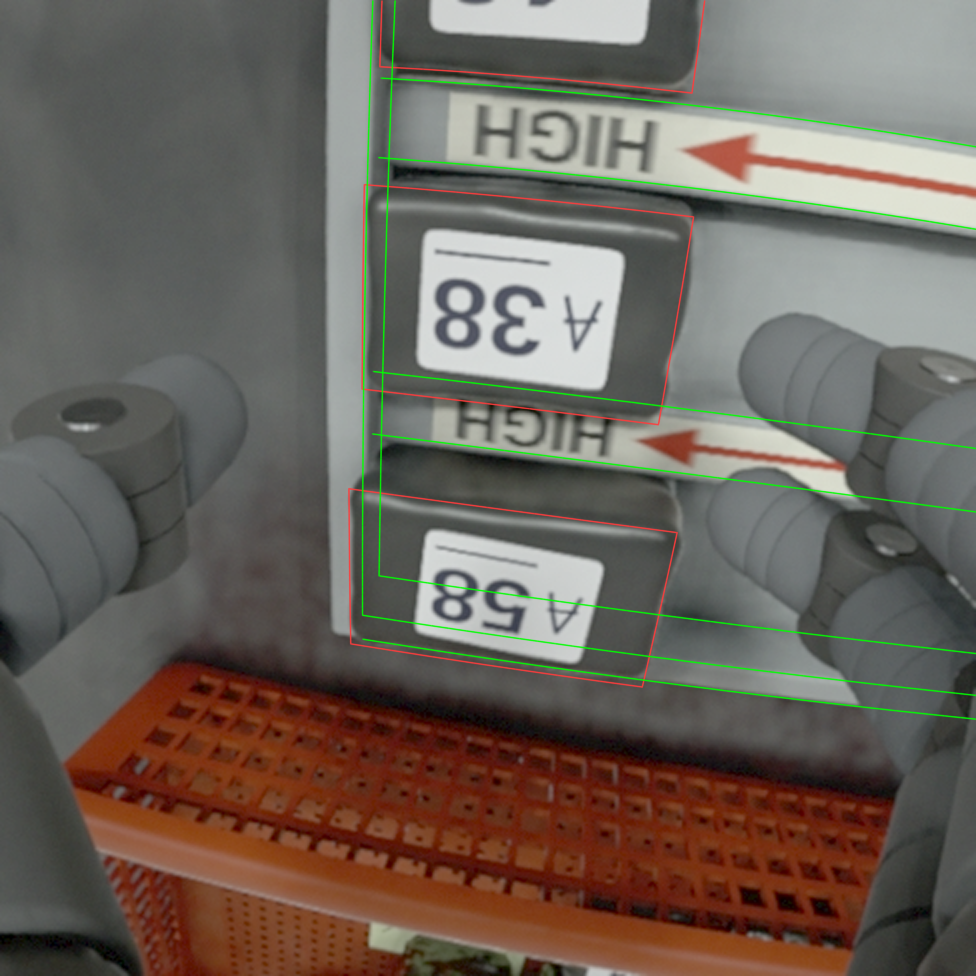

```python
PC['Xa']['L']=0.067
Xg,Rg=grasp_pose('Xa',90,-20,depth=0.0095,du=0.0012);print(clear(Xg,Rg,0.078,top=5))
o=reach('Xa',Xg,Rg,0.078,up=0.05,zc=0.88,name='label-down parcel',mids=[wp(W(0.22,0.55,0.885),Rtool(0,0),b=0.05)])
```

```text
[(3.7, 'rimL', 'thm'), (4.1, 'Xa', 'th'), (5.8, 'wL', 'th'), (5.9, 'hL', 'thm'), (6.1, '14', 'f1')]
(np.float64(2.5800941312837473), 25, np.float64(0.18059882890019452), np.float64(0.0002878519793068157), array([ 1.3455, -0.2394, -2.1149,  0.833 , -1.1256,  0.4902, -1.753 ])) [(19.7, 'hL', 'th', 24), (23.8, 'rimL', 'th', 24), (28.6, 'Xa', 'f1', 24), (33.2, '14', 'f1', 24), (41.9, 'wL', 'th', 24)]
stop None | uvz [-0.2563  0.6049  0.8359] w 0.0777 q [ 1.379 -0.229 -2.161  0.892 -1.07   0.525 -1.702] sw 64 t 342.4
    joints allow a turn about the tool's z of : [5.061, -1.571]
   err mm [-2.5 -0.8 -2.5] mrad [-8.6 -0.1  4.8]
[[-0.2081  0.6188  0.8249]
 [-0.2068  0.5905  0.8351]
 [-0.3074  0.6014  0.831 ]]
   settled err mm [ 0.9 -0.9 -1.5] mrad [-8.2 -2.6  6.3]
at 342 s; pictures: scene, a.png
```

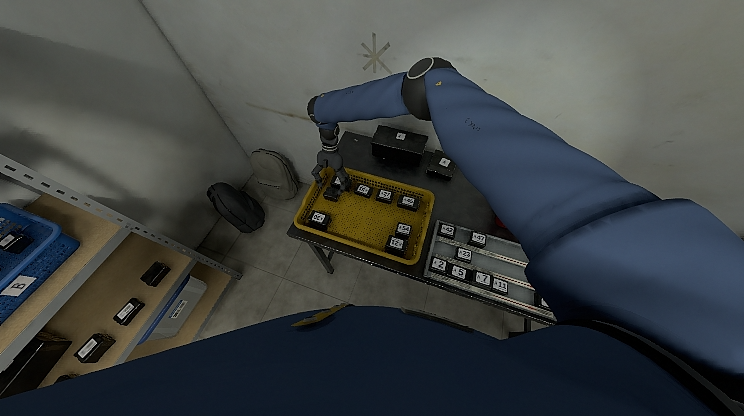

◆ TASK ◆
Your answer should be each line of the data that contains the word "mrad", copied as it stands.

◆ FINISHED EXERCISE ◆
   err mm [-2.5 -0.8 -2.5] mrad [-8.6 -0.1  4.8]
   settled err mm [ 0.9 -0.9 -1.5] mrad [-8.2 -2.6  6.3]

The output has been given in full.